昨天这个时候,他独自坐在冰冷的石阶上,仅仅一个日升月落,那个曾对他冷颜嘲讽的男人却坐在他身边。
“在想什么?”
“你对我说的那些话,在石室里。”虽然知道自己再提起那时的事,未免显得有点心胸狭隘,可是却总是难以释怀。
“你在意?”玄霄挑眉,嘴角上扬。
点头,有谁被那样骂走之后会不在意的。
“那我道歉!”干脆利落,符合玄霄一贯的风格
“啊?”慕容紫英目瞪口呆,听到那人的道歉,会莫名生出一种极不真实的错觉。
还以为经过今天,不会再事情能打击到自己了。
他还是低估了玄霄。
男人皱眉,对慕容紫英给出的反应似乎不太满意,“用得着那么吃惊吗?好像我以前是多么蛮狠无礼。”
慕容紫英立刻摇头,“当然不是——”
玄霄脸色稍霁。
“说你蛮狠无礼,绝对是称赞,你那根本是无法无天,恣意妄为……”
“啪”,花岗岩质地的石床,就这样无辜的缺了角。
试着替慕容紫英渡了些真气,虽然效果不明显,但聊胜于无。
生老病死是天地常理,这个远古契约却能起死回生,实属逆天之举,玄霄推断,慕容紫英眼下虚脱无力的状况,应该是伤了元神,所幸,他根基深厚,又自幼修行心法,并不像韩菱纱那样,静养个几天,至少恢复体力应该不成问题。
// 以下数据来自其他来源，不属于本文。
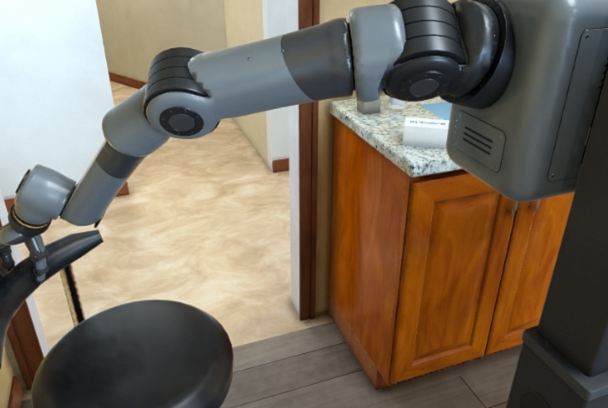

寻思着,若是这样回去,必会让天河他们担心,慕容紫英便和玄霄商量,在此多住两日。
月上中天,夜如巨大的黑色帷幕笼罩大地。
睡梦间,突然被一声犀利剑鸣惊醒,吃力的撑坐起身,借助银白的月光,四处望去,发现玄霄竟不知去处。
剑鸣再起,慕容紫英皱眉,不会错,那是昨日,出自铸剑炉,玄霄所炼之剑。
为铸此剑,玄霄不惜用自身精血,以命相陪。
只是,慕容紫英如何都想不通,玄霄这样的人,为何会因一把剑而如此执着,倘若当真,他又为何会在剑成出炉之际,让自己滴血认主。
纳闷间,余光瞟到一袭白影,抬头望去,正是尚在怒火之中的玄霄大步归来。
“你去哪里了?”大半夜出去,明显还气得不轻。
“你醒了正好,跟我去收了那把剑!”气冲冲的走过来,不由分说的横抱起慕容紫英,凛冽的寒气在眼底翻腾,“吵死了,那个没用的东西!”
“你要带我去哪?”被玄霄这样抱在怀里,慕容紫英顿时两颊通红,什么都听不进去,挣扎着想要下来。
“去收了那把剑!”对那点不疼不痒的挣扎完全视而不见,玄霄黑着脸,快步走出房间,慕容紫英这才发现,原来之前在石殿里,看到左边的另一个石门,就是通向他此刻所在的卧房。
挣扎未果,慕容紫英终于认清现实,本来就我行我素惯了的玄霄,生气时候更是没什么道理可讲,所幸任由他抱着,无奈之中只能破罐子破摔的安慰自己,反正没外人看到,算了,算了……
不知道什么时候,玄霄在他心中,已被划分到“内人”的一边了。
深夜里,通往铸剑石室的楼梯间,长明灯比白天时候显得明亮许多,眼见两人站定之处,慕容紫英脸色一黯,抬头问道:“带我来这做什么?”
此地,正是玄霄曾经的毙命之所,龙葵以身殉剑的石室。
昨日的阴影尚未散去,对慕容紫英来说,这里依旧残留着死亡与悲哀的绝望气息。
凄厉的剑鸣声起,代替了玄霄的回答。
循声望去,莹莹幽光,半插入地面,随着两人的不断靠近,光芒时强时弱,看得慕容紫英大惊,这剑——莫不是已孕育出剑灵了!
指着光芒变化越发明显的剑身,慕容紫英又惊又喜,“天生剑灵,就算是师公都不曾炼出如此神器,你……你究竟是怎样做到的?”
兵刃利器经历过漫长的岁月,能够孕育出自己的意识,再经历无数磨练,才能修炼成“灵”。
或者像魔剑那样,在铸炼时,殉剑的灵魂情感过于强烈,无法消散,附着其上,也可称为“灵”。
刚一出炉便生“灵”,属神兵,就算是仙家,都难以求得的珍宝。